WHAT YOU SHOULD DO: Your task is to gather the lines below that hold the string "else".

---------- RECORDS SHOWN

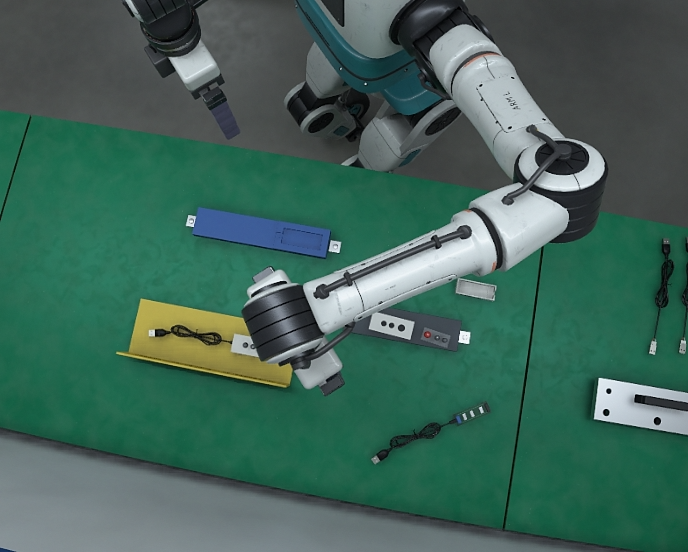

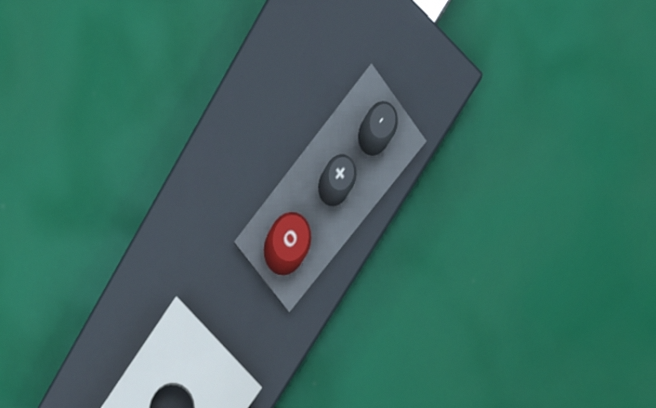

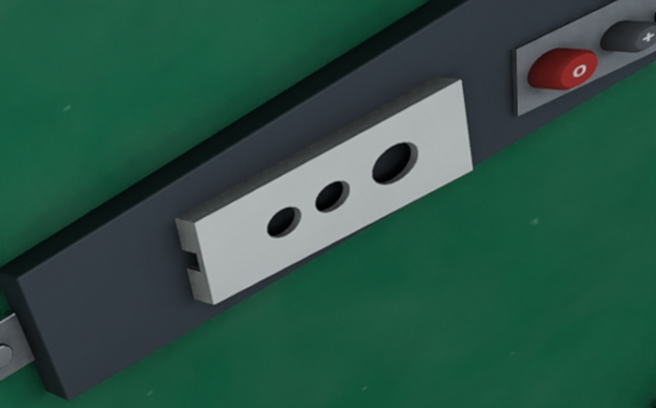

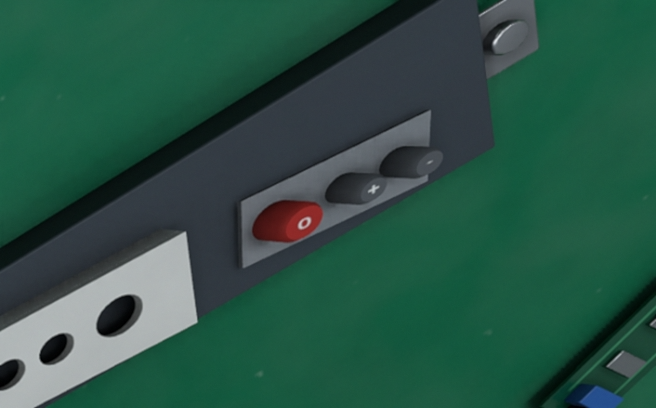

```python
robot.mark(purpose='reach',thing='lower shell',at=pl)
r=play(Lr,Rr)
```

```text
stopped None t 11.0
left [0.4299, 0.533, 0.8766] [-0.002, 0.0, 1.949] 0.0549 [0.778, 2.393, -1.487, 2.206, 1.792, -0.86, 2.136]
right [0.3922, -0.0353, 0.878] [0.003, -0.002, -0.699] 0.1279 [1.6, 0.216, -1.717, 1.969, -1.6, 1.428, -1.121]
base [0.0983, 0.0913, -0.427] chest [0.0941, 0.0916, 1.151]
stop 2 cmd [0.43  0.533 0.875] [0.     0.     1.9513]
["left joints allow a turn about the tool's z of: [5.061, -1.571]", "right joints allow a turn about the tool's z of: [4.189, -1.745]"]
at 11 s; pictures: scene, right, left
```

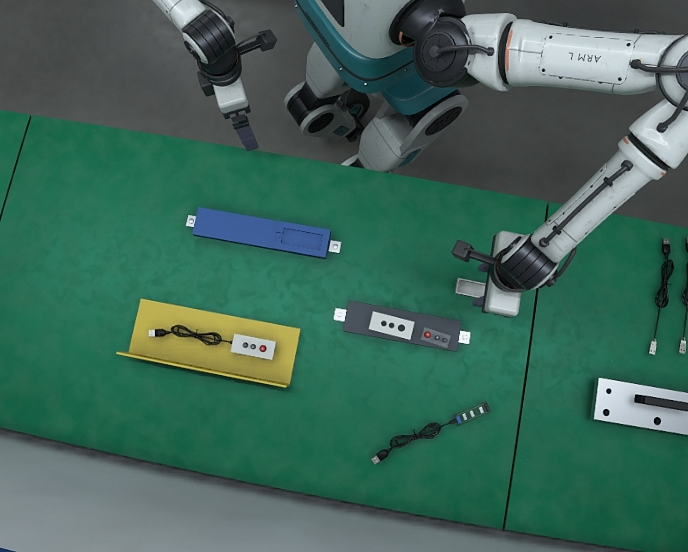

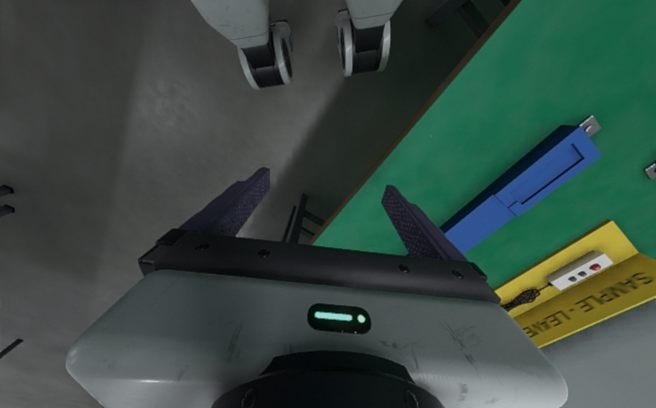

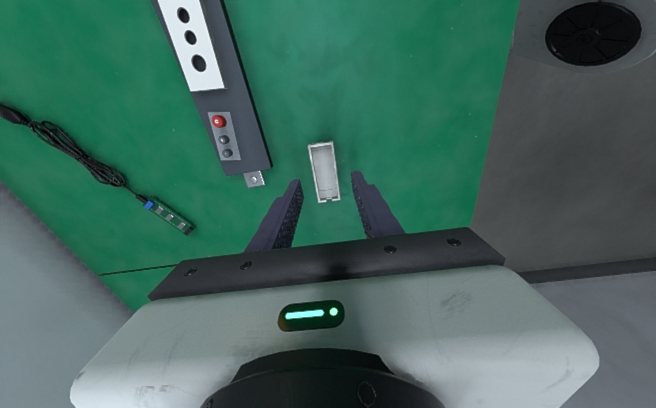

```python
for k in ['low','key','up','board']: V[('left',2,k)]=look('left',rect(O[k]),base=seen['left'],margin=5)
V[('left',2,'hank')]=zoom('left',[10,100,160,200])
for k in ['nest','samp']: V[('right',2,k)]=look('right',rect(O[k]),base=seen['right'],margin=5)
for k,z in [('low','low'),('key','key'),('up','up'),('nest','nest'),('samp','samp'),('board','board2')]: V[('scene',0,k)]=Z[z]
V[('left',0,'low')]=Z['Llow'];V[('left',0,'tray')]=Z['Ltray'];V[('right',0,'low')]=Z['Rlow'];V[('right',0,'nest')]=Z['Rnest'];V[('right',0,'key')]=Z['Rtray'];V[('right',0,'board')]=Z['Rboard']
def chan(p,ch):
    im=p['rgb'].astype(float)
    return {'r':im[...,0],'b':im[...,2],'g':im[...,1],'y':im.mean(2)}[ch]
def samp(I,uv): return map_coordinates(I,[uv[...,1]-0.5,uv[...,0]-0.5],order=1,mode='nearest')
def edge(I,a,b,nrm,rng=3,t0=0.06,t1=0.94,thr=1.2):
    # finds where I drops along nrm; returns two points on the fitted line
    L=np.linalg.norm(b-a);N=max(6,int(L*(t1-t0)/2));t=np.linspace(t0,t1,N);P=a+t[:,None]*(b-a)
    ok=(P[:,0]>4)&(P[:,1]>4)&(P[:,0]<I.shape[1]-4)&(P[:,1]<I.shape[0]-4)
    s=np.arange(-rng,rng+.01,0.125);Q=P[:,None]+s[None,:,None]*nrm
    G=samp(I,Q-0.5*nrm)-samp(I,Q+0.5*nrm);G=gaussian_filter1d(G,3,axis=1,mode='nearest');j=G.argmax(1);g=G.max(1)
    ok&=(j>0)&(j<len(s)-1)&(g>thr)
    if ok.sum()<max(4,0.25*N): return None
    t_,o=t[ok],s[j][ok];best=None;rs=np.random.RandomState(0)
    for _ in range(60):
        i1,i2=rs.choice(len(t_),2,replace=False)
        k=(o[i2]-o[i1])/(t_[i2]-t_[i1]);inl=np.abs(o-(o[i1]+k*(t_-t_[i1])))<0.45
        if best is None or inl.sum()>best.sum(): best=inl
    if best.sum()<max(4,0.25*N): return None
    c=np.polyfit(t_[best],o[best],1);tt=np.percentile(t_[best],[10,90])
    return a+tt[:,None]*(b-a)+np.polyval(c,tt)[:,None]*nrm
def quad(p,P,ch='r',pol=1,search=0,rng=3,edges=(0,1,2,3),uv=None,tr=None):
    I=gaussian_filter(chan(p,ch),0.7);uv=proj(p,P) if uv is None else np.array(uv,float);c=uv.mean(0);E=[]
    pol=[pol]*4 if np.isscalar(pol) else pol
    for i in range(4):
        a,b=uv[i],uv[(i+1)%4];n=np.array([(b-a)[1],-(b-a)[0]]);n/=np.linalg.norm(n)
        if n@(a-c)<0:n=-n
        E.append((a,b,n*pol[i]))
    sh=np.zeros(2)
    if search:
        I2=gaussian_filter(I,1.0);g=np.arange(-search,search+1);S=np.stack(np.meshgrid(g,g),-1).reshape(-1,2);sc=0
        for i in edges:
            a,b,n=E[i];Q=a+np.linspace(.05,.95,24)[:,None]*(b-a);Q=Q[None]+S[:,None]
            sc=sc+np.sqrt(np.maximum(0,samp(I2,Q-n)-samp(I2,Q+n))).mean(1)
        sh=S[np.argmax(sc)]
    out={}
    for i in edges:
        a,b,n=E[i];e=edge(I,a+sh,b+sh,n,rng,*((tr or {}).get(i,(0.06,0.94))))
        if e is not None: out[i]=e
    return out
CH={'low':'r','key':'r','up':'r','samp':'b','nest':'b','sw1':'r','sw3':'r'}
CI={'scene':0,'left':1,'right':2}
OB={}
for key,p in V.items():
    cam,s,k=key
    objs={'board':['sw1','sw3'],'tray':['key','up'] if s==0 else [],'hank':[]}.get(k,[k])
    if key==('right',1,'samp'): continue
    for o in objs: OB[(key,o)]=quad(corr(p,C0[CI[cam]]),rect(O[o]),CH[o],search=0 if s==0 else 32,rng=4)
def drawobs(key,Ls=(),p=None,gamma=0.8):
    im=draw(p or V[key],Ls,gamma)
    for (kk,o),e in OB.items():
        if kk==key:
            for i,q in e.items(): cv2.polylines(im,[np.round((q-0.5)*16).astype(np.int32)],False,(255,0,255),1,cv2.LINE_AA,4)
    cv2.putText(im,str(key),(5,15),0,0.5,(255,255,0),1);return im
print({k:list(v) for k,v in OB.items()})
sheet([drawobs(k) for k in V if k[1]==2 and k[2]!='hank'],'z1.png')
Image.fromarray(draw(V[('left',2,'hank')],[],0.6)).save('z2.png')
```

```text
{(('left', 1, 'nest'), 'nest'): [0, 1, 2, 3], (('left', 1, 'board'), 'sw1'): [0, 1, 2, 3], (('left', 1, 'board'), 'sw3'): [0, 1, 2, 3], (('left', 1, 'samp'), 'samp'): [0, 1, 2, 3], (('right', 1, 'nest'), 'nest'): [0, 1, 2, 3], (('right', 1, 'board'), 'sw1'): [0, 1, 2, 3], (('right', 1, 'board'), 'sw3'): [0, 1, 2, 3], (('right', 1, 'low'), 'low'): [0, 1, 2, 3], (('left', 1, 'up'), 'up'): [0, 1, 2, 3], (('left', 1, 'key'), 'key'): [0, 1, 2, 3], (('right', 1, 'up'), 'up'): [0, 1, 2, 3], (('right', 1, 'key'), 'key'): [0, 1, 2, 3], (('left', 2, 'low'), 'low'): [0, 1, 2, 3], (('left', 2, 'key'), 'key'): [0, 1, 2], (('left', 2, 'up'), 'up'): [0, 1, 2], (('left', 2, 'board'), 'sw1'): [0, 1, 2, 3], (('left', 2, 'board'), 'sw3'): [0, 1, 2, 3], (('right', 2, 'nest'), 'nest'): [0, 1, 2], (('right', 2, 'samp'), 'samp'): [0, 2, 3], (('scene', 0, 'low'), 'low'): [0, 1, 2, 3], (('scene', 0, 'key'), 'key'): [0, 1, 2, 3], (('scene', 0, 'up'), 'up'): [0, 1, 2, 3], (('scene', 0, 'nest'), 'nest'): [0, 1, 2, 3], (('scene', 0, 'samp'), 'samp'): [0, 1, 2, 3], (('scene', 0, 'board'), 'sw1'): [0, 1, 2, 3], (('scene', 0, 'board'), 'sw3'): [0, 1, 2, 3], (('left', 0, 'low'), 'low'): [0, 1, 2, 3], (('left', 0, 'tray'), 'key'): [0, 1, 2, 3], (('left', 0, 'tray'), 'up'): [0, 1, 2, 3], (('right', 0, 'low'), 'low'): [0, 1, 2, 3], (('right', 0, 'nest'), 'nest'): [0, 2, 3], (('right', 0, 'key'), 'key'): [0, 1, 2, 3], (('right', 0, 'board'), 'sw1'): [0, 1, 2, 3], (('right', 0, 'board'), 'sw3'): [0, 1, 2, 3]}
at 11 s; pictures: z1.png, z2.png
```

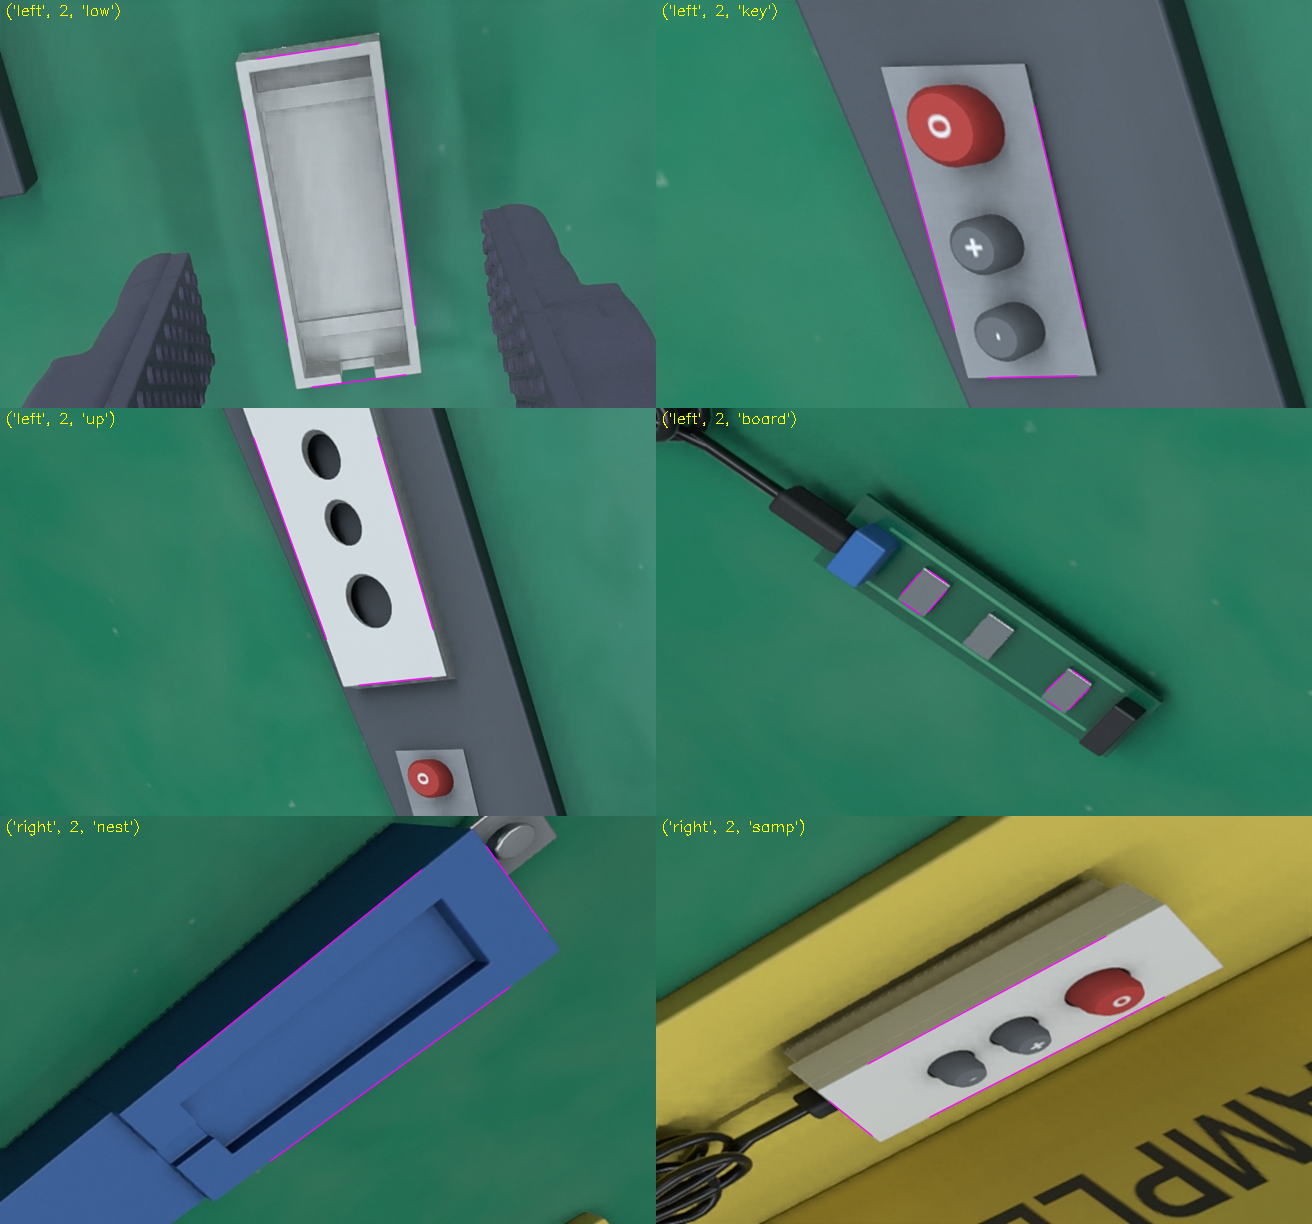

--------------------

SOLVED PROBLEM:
    I=gaussian_filter(chan(p,ch),0.7);uv=proj(p,P) if uv is None else np.array(uv,float);c=uv.mean(0);E=[]
    pol=[pol]*4 if np.isscalar(pol) else pol
    objs={'board':['sw1','sw3'],'tray':['key','up'] if s==0 else [],'hank':[]}.get(k,[k])
    for o in objs: OB[(key,o)]=quad(corr(p,C0[CI[cam]]),rect(O[o]),CH[o],search=0 if s==0 else 32,rng=4)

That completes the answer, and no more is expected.